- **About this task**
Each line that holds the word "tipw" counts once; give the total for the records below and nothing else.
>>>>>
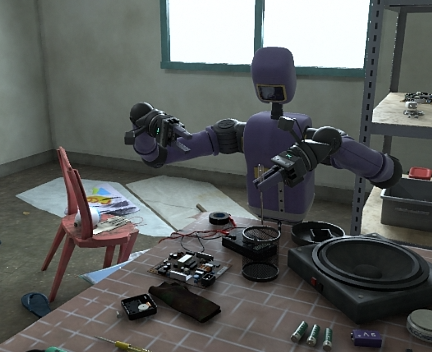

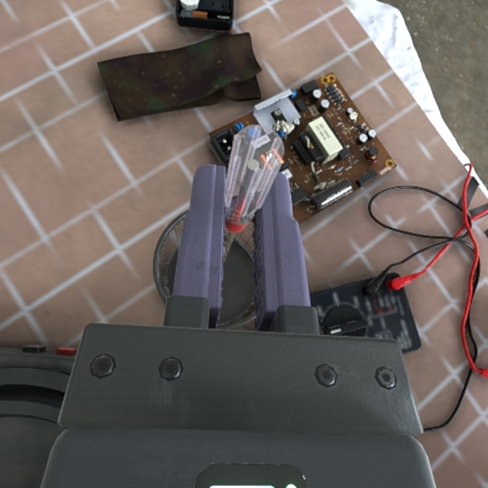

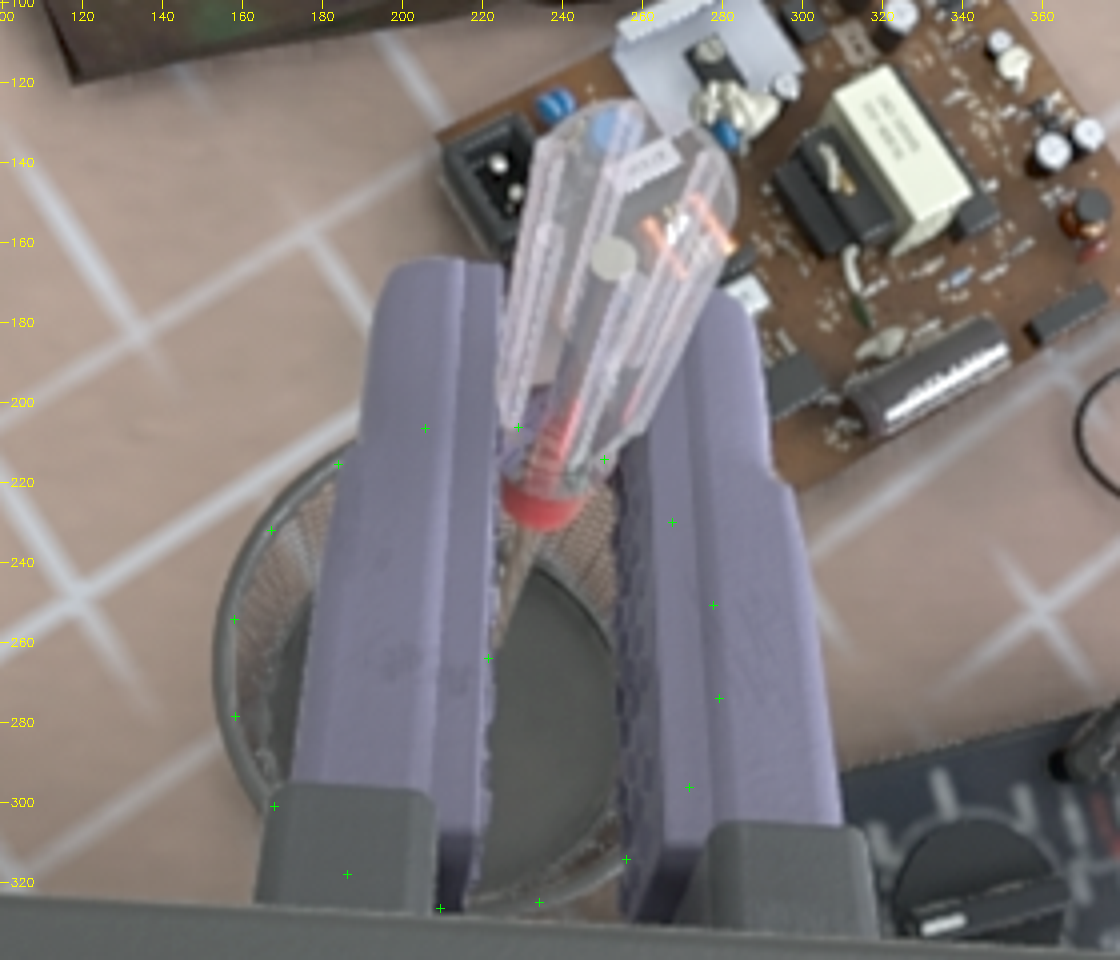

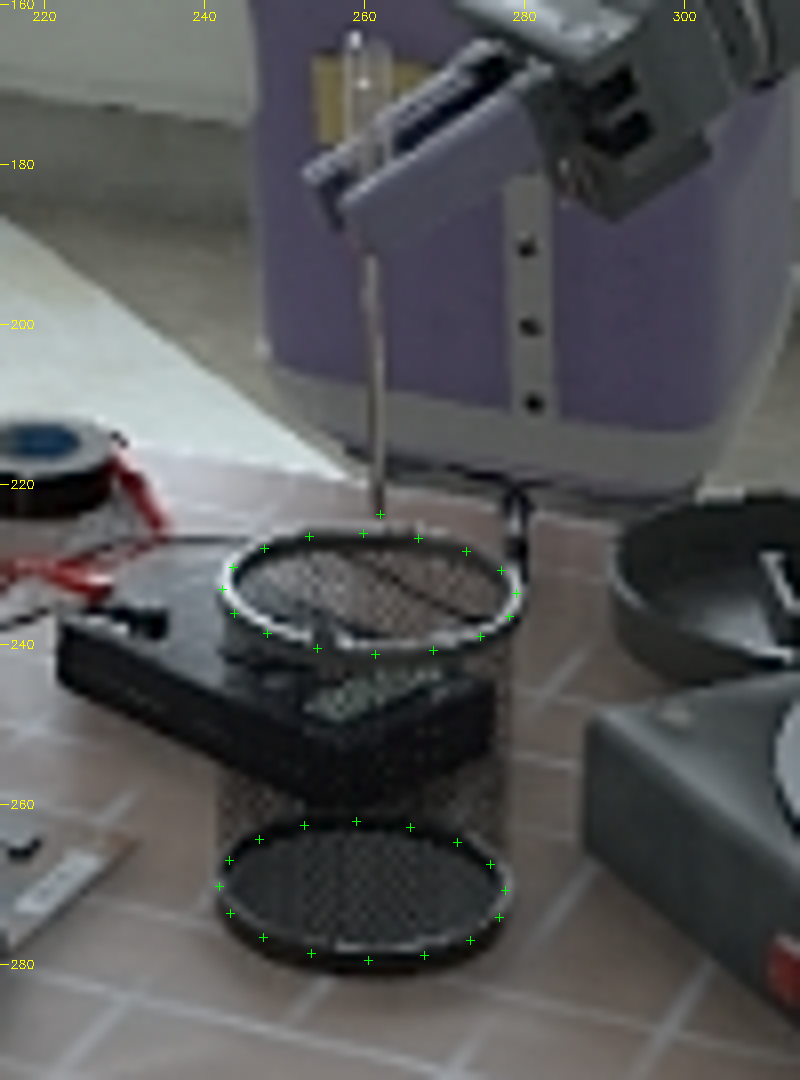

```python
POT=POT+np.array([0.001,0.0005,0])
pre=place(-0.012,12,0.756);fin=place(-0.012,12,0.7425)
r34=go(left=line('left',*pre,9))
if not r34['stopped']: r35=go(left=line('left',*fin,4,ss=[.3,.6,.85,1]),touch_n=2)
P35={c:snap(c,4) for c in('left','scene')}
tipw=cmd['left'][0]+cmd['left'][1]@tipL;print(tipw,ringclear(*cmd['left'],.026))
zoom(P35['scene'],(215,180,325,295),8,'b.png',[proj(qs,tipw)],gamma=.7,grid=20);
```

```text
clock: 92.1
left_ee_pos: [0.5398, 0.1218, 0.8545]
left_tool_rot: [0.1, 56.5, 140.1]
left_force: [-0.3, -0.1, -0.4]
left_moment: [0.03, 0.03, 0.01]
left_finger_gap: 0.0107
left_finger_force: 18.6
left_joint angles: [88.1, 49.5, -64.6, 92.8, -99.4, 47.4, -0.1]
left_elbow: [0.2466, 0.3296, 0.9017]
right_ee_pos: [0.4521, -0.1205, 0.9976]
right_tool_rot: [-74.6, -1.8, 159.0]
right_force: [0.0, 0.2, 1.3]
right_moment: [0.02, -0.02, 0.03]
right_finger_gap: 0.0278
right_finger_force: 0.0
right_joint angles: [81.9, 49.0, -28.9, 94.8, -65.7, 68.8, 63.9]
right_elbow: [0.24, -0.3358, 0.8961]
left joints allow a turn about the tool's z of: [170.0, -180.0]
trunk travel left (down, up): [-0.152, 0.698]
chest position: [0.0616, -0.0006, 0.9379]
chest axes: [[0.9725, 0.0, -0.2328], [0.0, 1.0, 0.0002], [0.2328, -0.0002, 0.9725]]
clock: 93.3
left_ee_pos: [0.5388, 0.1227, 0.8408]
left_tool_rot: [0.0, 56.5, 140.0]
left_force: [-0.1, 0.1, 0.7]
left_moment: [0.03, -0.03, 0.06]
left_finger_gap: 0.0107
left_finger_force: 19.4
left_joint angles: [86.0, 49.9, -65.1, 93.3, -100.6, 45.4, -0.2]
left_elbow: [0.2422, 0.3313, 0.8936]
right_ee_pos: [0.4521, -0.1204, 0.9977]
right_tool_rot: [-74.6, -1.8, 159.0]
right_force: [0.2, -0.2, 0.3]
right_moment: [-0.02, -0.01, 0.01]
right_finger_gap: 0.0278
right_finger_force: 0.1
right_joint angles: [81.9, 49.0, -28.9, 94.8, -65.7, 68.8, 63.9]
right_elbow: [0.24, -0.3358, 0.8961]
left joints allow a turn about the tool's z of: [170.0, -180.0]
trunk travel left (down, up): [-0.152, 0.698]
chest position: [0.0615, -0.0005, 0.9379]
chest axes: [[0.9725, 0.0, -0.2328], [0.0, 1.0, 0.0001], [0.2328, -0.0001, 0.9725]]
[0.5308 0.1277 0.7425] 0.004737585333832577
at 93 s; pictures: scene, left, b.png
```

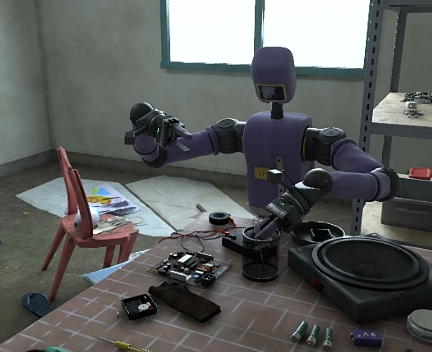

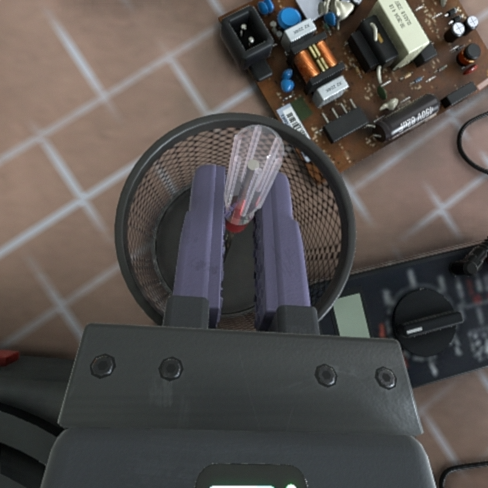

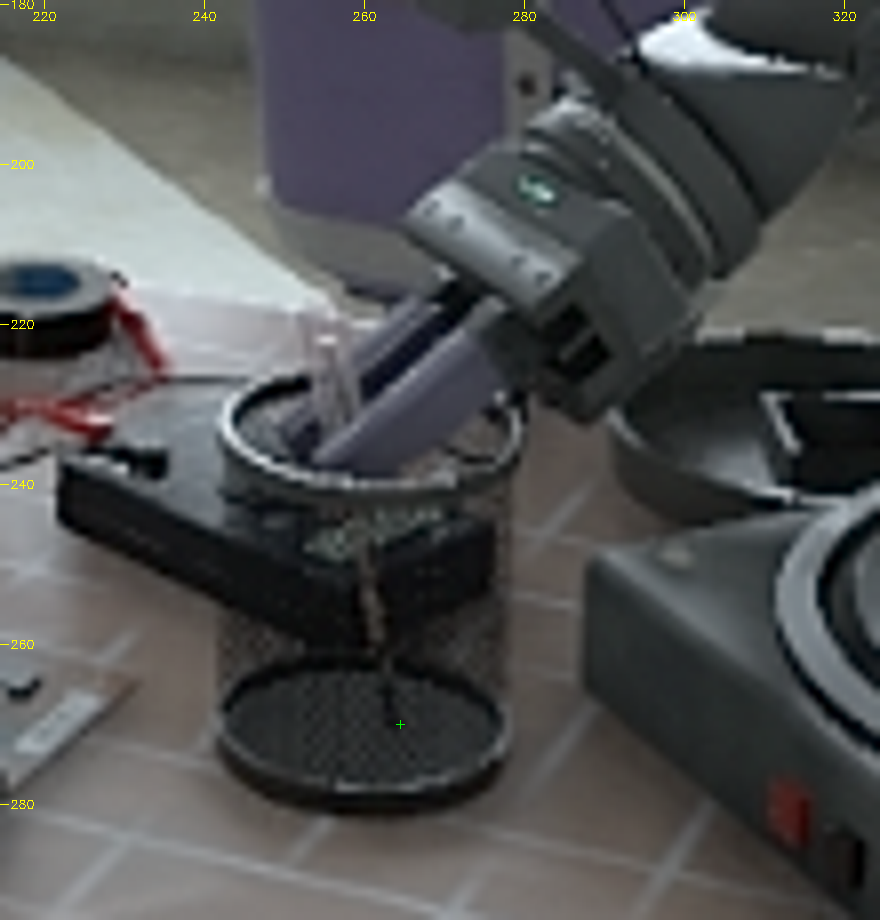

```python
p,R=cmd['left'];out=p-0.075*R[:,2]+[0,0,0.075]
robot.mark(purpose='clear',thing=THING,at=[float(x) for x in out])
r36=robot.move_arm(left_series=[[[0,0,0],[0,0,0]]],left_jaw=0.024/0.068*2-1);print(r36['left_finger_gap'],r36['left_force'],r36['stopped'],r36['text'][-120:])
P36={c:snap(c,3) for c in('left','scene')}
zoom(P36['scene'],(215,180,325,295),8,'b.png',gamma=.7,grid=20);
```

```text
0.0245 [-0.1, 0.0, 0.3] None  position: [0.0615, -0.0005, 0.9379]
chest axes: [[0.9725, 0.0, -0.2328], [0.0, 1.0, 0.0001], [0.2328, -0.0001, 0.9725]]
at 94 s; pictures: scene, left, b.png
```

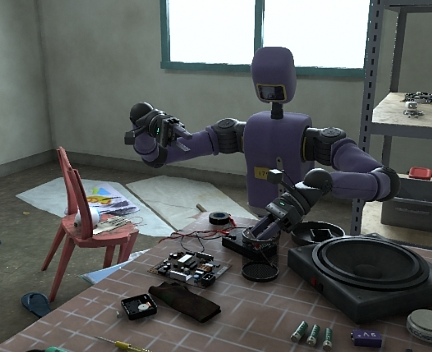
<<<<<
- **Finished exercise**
2